Travel nurses in West Virginia average approximately $78,293/year in posted base pay (ZipRecruiter 2026) — one of the lowest travel rates in the nation. Despite severe nursing shortages, WV hospital systems have not dramatically raised travel pay premiums, largely due to thin Medicaid-heavy margins. WV is an NLC compact state, simplifying multistate licensure logistics.
What is the CRNA salary in West Virginia?

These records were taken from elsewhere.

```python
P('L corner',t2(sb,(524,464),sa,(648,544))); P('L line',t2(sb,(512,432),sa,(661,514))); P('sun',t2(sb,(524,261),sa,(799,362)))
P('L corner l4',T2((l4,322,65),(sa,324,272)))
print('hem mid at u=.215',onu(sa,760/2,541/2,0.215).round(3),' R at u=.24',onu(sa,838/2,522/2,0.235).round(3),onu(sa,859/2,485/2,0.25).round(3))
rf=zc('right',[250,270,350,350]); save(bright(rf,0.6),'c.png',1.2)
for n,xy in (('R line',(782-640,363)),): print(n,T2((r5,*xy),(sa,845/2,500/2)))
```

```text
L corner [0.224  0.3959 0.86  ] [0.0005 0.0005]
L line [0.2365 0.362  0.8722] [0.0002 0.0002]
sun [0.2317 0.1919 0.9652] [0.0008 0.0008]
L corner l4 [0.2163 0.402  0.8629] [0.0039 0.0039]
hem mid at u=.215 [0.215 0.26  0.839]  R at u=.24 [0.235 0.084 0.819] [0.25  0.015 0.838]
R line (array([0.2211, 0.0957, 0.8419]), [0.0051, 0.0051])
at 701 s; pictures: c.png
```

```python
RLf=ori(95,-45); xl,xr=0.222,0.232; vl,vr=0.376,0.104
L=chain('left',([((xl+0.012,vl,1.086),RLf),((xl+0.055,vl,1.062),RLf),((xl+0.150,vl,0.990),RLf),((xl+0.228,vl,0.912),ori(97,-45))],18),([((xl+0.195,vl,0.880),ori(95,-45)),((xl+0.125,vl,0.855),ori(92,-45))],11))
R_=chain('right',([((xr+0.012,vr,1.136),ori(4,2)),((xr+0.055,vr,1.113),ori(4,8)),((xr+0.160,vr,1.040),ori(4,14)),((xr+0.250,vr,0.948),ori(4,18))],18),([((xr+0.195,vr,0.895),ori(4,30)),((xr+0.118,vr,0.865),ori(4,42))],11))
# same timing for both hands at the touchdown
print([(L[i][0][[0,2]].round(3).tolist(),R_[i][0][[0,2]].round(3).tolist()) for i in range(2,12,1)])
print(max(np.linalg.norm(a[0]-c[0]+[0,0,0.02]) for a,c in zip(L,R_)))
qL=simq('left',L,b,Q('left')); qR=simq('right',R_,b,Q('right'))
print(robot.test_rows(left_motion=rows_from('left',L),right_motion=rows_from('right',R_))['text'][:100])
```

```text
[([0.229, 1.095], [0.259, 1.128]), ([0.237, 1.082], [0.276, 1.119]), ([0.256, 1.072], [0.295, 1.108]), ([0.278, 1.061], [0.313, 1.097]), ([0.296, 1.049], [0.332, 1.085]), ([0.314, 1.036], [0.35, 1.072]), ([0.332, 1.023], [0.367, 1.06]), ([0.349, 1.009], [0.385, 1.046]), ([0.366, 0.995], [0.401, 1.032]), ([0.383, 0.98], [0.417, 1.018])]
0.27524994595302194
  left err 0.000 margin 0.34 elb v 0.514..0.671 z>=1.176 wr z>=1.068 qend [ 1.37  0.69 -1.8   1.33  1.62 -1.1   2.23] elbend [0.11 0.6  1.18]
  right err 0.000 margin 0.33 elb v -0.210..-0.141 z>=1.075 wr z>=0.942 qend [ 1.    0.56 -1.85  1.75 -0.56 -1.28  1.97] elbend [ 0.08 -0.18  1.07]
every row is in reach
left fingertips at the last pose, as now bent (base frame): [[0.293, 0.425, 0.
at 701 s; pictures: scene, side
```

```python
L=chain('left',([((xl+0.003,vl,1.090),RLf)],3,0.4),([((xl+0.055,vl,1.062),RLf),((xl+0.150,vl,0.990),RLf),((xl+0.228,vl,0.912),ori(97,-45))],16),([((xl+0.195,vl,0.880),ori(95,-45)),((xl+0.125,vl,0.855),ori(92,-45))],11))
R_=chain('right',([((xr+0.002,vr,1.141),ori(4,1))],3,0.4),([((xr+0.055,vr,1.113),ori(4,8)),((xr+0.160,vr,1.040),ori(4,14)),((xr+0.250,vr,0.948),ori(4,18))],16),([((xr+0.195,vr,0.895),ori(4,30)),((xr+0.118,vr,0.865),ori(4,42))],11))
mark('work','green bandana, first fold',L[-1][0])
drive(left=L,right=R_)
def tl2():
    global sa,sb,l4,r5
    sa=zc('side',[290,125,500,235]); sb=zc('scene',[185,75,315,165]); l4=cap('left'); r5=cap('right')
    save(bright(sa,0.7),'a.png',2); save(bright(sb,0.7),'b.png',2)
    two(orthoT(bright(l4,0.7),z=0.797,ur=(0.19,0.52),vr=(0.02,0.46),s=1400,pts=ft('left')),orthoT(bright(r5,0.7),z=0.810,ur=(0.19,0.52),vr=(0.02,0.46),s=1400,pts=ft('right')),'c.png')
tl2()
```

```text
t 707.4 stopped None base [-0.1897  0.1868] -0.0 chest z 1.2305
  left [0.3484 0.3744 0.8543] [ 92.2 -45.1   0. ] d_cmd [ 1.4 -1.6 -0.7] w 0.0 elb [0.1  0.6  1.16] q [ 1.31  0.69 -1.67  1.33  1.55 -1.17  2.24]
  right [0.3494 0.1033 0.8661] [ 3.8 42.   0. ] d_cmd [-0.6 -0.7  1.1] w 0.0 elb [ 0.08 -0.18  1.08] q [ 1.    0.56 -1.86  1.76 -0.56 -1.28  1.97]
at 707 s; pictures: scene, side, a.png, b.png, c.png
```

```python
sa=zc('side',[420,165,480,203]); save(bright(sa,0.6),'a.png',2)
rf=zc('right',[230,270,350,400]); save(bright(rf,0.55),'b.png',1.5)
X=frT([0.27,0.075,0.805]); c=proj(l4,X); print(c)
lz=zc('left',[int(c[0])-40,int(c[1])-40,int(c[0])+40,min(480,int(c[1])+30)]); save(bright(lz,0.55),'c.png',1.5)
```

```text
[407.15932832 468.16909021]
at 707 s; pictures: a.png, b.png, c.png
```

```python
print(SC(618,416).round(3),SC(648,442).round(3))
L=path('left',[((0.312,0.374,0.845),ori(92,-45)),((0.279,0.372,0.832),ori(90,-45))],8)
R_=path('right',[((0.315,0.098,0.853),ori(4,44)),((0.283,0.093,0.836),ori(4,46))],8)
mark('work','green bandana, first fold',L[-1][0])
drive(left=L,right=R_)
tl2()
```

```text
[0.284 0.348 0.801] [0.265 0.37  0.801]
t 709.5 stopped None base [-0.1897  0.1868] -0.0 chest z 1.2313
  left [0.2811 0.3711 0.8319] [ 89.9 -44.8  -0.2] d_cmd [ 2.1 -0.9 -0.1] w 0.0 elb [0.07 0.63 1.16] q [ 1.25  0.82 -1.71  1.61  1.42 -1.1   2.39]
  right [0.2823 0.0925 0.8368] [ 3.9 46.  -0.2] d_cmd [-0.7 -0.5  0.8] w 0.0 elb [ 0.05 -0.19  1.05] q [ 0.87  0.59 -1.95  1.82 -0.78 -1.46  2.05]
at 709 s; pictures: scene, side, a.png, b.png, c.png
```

West Virginia CRNAs earn approximately $182,269/year per TheCRNA.com 2026 blended data — 26.6% below the national mean of $248,320. A prior BLS estimate of $267,220 was a small-sample anomaly and is not reliable for this state. Even at $182,269, WV CRNAs are the highest-paid healthcare professionals in most rural WV markets, given structural dependence on CRNA-delivered anesthesia at critical access hospitals.
Do NPs have full practice authority in West Virginia?
No. West Virginia is a reduced practice state. NPs must maintain a physician collaborative agreement throughout their career. After 3+ years of documented collaborative practice, the WV BORN may authorize prescribing without a continued agreement. HB 5681, which would have expanded APRN authority, did not pass during the 2026 legislative session. Schedule II prescribing is limited to a 3-day supply.
Is West Virginia an NLC compact state?
Yes. West Virginia is a Nurse Licensure Compact (NLC) member. Nurses holding a valid multistate compact license from any NLC state can practice in WV without a separate license. Neighboring Kentucky, Virginia, Maryland, Ohio, and Pennsylvania are all NLC members, making the Appalachian corridor seamless for compact licensees doing travel or telehealth work.

Data sources: BLS OEWS May 2025 (released May 15, 2026) for RN, NP, and national anchor figures. TheCRNA.com 2026 blended dataset for CRNA wages. ZipRecruiter March 2026 posted rates for travel nurse and specialty (ICU/ER) figures. West Virginia Hospital Association workforce data. WV RN Board licensing rules §30-7-15b. All salary figures are annual gross before taxes. Travel nurse "base" excludes tax-free stipends.